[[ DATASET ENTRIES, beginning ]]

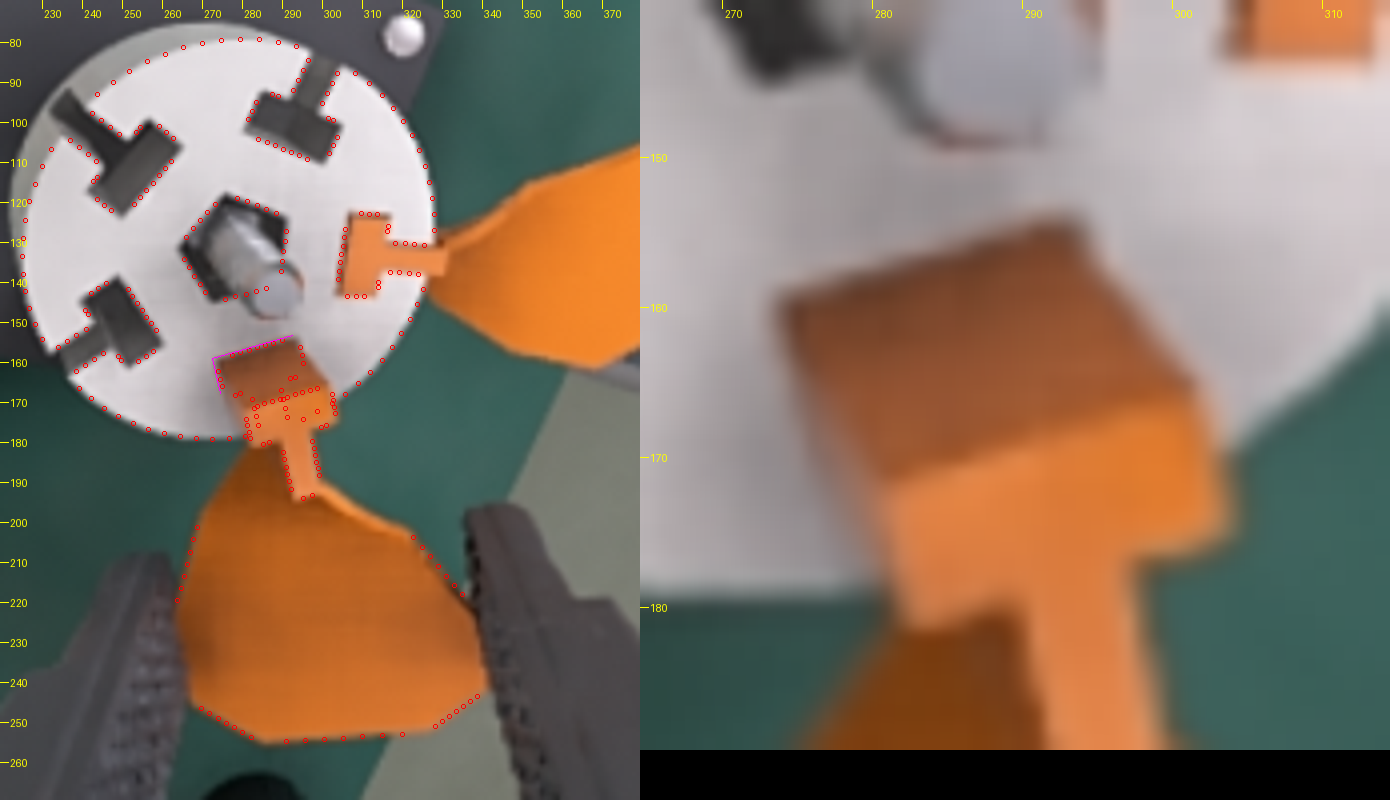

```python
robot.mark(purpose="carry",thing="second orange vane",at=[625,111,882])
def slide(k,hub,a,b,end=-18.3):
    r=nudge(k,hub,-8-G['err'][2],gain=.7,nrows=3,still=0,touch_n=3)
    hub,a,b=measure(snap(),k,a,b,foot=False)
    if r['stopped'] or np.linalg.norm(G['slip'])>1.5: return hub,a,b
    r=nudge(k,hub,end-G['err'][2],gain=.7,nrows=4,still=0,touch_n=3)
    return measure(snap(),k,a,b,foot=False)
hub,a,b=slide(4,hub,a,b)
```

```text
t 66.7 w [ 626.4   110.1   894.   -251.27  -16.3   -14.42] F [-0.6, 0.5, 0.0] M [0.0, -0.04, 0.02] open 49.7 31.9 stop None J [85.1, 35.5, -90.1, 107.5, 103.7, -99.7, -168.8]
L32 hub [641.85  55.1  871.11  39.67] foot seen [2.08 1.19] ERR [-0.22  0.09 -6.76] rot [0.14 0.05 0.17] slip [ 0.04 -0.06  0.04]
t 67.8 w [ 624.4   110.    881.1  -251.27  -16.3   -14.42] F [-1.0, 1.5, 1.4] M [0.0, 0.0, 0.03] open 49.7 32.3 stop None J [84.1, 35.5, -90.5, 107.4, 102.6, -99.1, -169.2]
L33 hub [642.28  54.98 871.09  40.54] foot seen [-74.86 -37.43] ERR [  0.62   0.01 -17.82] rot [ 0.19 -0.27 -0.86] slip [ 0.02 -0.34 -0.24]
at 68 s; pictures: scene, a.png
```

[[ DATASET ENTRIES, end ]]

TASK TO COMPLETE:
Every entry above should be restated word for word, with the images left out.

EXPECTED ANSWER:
```python
robot.mark(purpose="carry",thing="second orange vane",at=[625,111,882])
def slide(k,hub,a,b,end=-18.3):
    r=nudge(k,hub,-8-G['err'][2],gain=.7,nrows=3,still=0,touch_n=3)
    hub,a,b=measure(snap(),k,a,b,foot=False)
    if r['stopped'] or np.linalg.norm(G['slip'])>1.5: return hub,a,b
    r=nudge(k,hub,end-G['err'][2],gain=.7,nrows=4,still=0,touch_n=3)
    return measure(snap(),k,a,b,foot=False)
hub,a,b=slide(4,hub,a,b)
```

```text
t 66.7 w [ 626.4   110.1   894.   -251.27  -16.3   -14.42] F [-0.6, 0.5, 0.0] M [0.0, -0.04, 0.02] open 49.7 31.9 stop None J [85.1, 35.5, -90.1, 107.5, 103.7, -99.7, -168.8]
L32 hub [641.85  55.1  871.11  39.67] foot seen [2.08 1.19] ERR [-0.22  0.09 -6.76] rot [0.14 0.05 0.17] slip [ 0.04 -0.06  0.04]
t 67.8 w [ 624.4   110.    881.1  -251.27  -16.3   -14.42] F [-1.0, 1.5, 1.4] M [0.0, 0.0, 0.03] open 49.7 32.3 stop None J [84.1, 35.5, -90.5, 107.4, 102.6, -99.1, -169.2]
L33 hub [642.28  54.98 871.09  40.54] foot seen [-74.86 -37.43] ERR [  0.62   0.01 -17.82] rot [ 0.19 -0.27 -0.86] slip [ 0.02 -0.34 -0.24]
at 68 s; pictures: scene, a.png
```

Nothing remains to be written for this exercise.